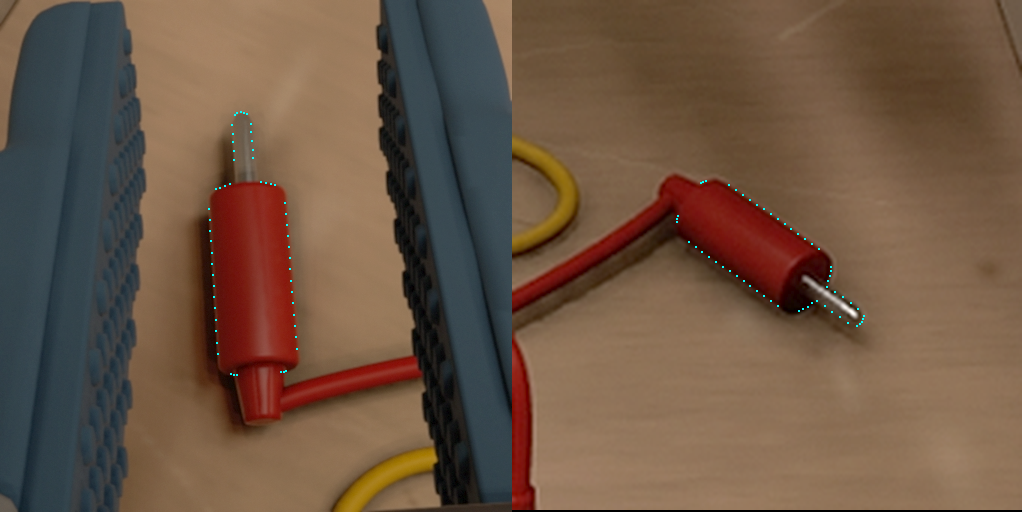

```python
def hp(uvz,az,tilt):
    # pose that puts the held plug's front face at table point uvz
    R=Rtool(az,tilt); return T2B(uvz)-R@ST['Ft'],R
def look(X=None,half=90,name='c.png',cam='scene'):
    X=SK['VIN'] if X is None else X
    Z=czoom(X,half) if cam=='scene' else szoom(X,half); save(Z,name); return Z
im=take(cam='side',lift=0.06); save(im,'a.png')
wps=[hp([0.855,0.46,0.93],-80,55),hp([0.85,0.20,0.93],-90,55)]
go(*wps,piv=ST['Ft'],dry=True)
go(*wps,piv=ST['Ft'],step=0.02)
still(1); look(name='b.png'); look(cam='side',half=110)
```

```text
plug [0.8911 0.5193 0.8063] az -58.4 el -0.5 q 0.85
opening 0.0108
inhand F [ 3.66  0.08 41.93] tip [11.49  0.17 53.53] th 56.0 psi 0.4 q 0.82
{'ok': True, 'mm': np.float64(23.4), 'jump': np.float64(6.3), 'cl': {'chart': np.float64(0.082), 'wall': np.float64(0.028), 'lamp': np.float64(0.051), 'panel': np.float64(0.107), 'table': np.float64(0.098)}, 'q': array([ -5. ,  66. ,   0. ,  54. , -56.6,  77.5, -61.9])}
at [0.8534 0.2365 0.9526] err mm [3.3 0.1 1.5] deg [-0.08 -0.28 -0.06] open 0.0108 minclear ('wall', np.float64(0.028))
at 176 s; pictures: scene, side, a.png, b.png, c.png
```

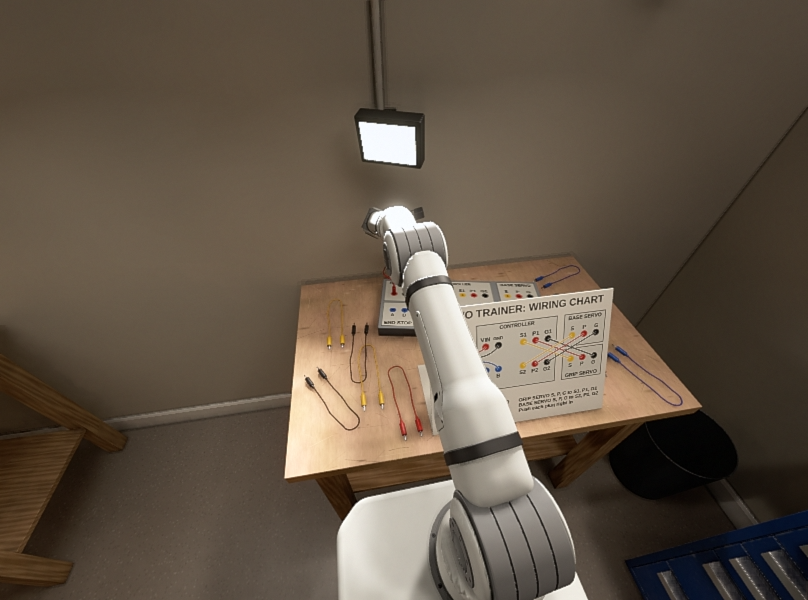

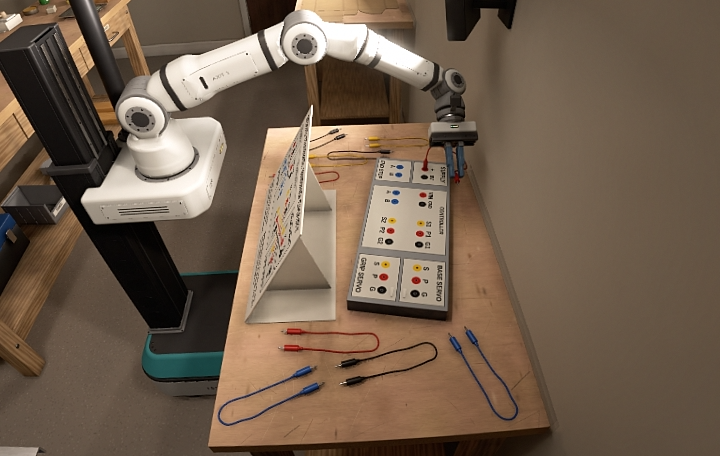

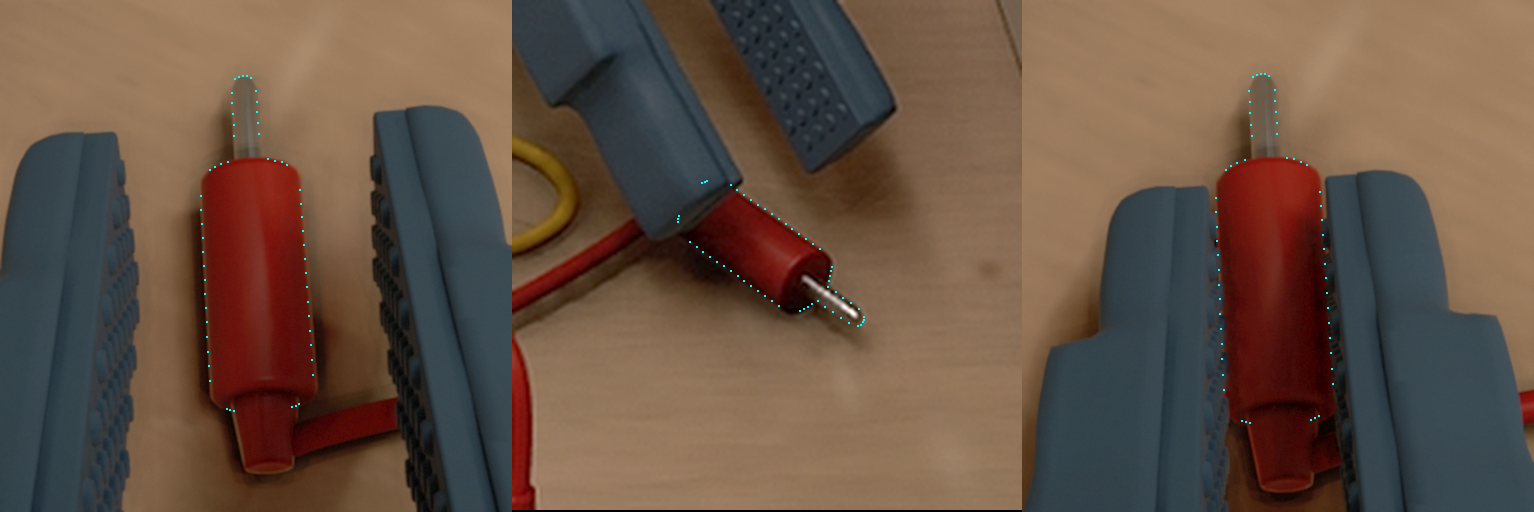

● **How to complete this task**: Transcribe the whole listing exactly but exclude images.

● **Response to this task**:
```python
def hp(uvz,az,tilt):
    # pose that puts the held plug's front face at table point uvz
    R=Rtool(az,tilt); return T2B(uvz)-R@ST['Ft'],R
def look(X=None,half=90,name='c.png',cam='scene'):
    X=SK['VIN'] if X is None else X
    Z=czoom(X,half) if cam=='scene' else szoom(X,half); save(Z,name); return Z
im=take(cam='side',lift=0.06); save(im,'a.png')
wps=[hp([0.855,0.46,0.93],-80,55),hp([0.85,0.20,0.93],-90,55)]
go(*wps,piv=ST['Ft'],dry=True)
go(*wps,piv=ST['Ft'],step=0.02)
still(1); look(name='b.png'); look(cam='side',half=110)
```

```text
plug [0.8911 0.5193 0.8063] az -58.4 el -0.5 q 0.85
opening 0.0108
inhand F [ 3.66  0.08 41.93] tip [11.49  0.17 53.53] th 56.0 psi 0.4 q 0.82
{'ok': True, 'mm': np.float64(23.4), 'jump': np.float64(6.3), 'cl': {'chart': np.float64(0.082), 'wall': np.float64(0.028), 'lamp': np.float64(0.051), 'panel': np.float64(0.107), 'table': np.float64(0.098)}, 'q': array([ -5. ,  66. ,   0. ,  54. , -56.6,  77.5, -61.9])}
at [0.8534 0.2365 0.9526] err mm [3.3 0.1 1.5] deg [-0.08 -0.28 -0.06] open 0.0108 minclear ('wall', np.float64(0.028))
at 176 s; pictures: scene, side, a.png, b.png, c.png
```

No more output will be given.